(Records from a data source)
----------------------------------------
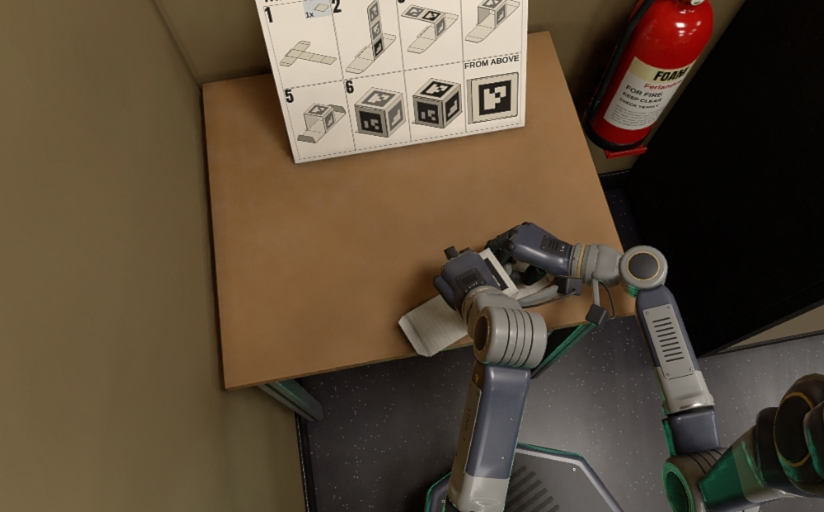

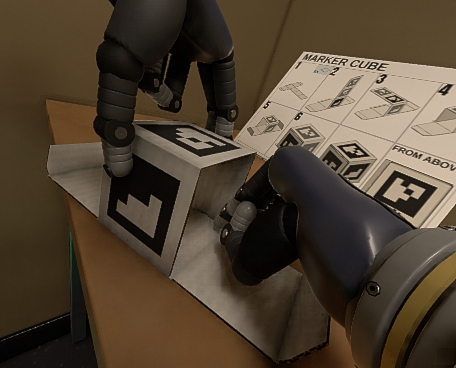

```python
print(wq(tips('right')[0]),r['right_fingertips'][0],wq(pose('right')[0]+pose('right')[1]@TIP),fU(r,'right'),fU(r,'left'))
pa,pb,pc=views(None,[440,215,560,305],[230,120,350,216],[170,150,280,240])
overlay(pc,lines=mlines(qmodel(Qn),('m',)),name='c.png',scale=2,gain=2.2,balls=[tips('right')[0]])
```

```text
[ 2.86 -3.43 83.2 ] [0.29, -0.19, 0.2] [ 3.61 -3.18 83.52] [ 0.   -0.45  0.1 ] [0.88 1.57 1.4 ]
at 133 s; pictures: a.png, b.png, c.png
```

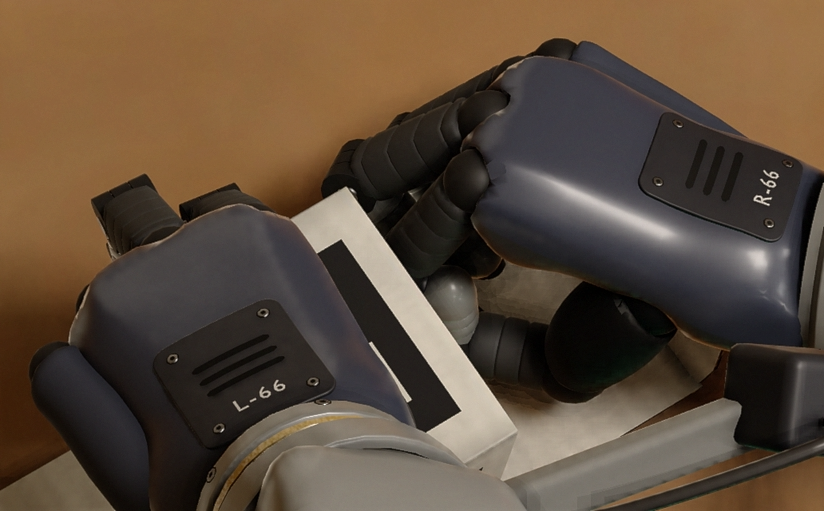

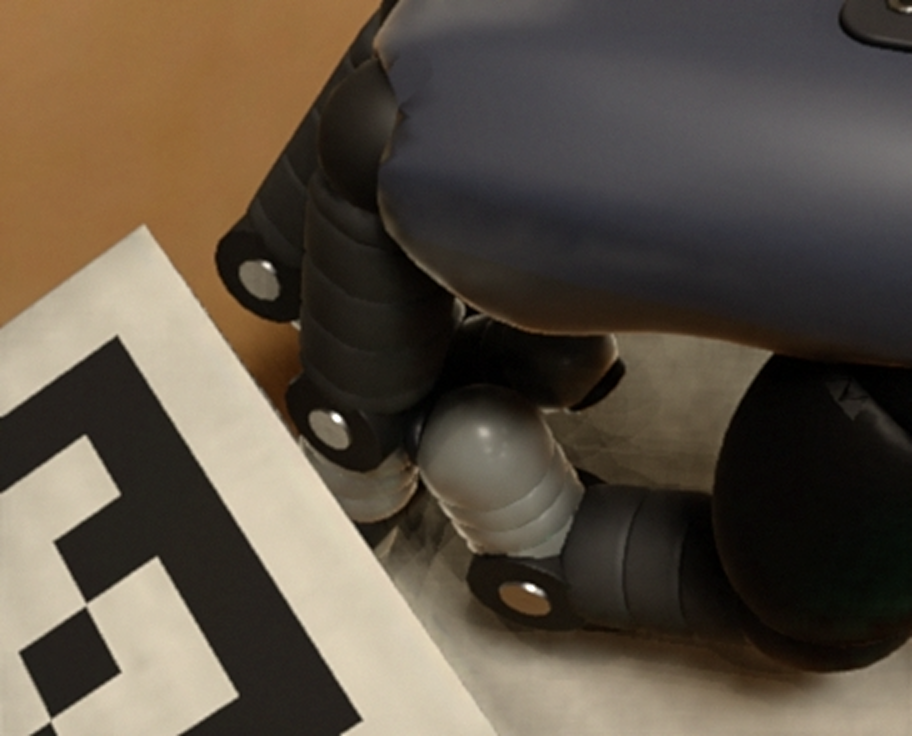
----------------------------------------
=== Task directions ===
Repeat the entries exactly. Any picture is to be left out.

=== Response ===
```python
print(wq(tips('right')[0]),r['right_fingertips'][0],wq(pose('right')[0]+pose('right')[1]@TIP),fU(r,'right'),fU(r,'left'))
pa,pb,pc=views(None,[440,215,560,305],[230,120,350,216],[170,150,280,240])
overlay(pc,lines=mlines(qmodel(Qn),('m',)),name='c.png',scale=2,gain=2.2,balls=[tips('right')[0]])
```

```text
[ 2.86 -3.43 83.2 ] [0.29, -0.19, 0.2] [ 3.61 -3.18 83.52] [ 0.   -0.45  0.1 ] [0.88 1.57 1.4 ]
at 133 s; pictures: a.png, b.png, c.png
```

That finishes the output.